Olena Kamenetska-Ostapchuk (Lviv, Ukraine, 1964) - To sit on a bench in the park
Elogio della caducità
di Franco Filippazzi
Il giardino della piazza è popolato, ci sono mamme con bambini che corrono, pensionati che leggono le notizie sul tablet e c’è anche un clochard addormentato su un prato.
Arrivano due signori che si siedono sull’unica panchina libera. Non si conoscono, si salutano.
Uno è un signore anziano, coi capelli grigi, l’altro invece è un giovane di comune aspetto.
Un bambino passa davanti alla panchina, li guarda e fa loro un sorriso.
“Assomiglia a uno dei miei nipoti”, dice l’anziano. Poi, dopo una pausa, continua:
“Io ho ormai tanti anni e sempre più spesso mi trovo a pensare al dopo. Non sono pensieri allegri. C’è però un fatto che mi consola è cioè l’eredità di affetti, il ricordo di chi mi ha voluto bene, la mia famiglia, gli amici. Sono cose immateriali, impalpabili che però danno un senso al dopo, a quando non ci sarò più.”
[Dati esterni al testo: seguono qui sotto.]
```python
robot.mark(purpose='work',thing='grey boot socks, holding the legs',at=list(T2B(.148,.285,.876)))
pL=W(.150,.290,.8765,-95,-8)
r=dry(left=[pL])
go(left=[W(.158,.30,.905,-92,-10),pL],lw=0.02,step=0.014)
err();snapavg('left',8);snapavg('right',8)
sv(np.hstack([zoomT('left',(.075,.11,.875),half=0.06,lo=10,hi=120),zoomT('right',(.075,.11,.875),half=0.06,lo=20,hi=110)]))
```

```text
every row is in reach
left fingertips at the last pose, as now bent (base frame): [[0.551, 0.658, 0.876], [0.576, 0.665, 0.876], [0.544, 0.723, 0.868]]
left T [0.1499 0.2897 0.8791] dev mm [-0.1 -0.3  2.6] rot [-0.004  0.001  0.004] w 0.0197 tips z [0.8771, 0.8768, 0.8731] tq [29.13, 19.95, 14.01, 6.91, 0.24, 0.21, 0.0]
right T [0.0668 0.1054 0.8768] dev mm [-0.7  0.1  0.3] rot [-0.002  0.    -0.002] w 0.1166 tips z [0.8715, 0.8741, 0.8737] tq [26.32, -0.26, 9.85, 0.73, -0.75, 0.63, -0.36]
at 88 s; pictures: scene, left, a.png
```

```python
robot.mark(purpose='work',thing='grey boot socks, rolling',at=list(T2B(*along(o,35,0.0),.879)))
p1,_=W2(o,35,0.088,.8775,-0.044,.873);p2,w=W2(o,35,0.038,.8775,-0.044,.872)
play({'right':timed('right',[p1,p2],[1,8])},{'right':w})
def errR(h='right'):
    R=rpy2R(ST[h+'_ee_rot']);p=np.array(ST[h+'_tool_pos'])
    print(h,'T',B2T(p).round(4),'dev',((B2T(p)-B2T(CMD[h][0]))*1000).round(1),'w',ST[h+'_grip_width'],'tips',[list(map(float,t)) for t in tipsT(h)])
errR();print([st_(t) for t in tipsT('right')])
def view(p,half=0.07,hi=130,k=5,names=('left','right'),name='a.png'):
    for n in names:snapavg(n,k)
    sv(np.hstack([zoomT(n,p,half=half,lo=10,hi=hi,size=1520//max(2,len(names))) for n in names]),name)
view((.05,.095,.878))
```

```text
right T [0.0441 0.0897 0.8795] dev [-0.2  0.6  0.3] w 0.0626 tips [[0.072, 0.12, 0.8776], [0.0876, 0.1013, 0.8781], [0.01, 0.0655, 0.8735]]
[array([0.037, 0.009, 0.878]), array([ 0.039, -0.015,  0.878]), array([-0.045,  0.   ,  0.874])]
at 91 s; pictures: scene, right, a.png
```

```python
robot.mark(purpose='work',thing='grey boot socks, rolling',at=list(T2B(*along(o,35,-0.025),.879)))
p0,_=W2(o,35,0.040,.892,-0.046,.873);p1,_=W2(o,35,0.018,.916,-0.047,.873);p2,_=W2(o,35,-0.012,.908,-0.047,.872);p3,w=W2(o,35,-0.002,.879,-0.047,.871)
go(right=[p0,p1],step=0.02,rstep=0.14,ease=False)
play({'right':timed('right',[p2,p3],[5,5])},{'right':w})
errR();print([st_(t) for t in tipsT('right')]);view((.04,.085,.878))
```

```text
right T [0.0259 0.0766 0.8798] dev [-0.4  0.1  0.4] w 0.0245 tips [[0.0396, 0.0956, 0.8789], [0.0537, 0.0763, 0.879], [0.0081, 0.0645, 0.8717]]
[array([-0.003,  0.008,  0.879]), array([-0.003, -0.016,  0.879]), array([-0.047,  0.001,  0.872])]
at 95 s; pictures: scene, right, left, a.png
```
Il giovane seduto sulla panchina ha ascoltato con espressione meditabonda, un po’ sfuggente. Comunque interviene a commento di quanto ha detto il signore seduto accanto.
“Caro signore, i suoi sono pensieri che l’uomo fa da tanto tempo, da quando ha avuto il cosiddetto bene dell’intelletto. Ma c’è anche un altro modo per affrontare il problema dell’esistenza.”
Il signore anziano guarda un po’ perplesso il suo interlocutore. Poi chiede: “Come sarebbe a dire?”
Il giovane rimane un attimo soprapensiero, poi risponde.
“Restare vivi nel ricordo degli esseri umani con cui abbiamo condiviso l’avventura di vivere è una soluzione affascinante, che possiamo definire spiritualistica.
L’alternativa cui io mi riferivo è invece, per così dire, materialistica. La scienza e la tecnologia possono dare facoltà umane alle macchine, fino a farle diventare indistinguibili dall’uomo. Ma con una differenza fondamentale: le macchine possono funzionare all’infinito, sostituendo via via i pezzi usurati. In sostanza, sono entità che, in linea teorica, possono non avere un fine vita.”
L’anziano scuote il capo: “Caro giovanotto, noi due abbiamo concezioni diverse di ciò che significa il mondo e la vita. Ci sarebbe molto da dire sull’argomento. Tutto sommato, io sono favorevole alla caducità della vita terrena. Che barba una vita eterna, cose da robot!”
Il giovanotto sorride, guarda l’orologio, si alza e si dirige verso un edificio vicino. Sulla facciata lampeggia la parola “Hotel”, nell’atrio di ingresso c’è una targa con scritto “Riservato ai robot”.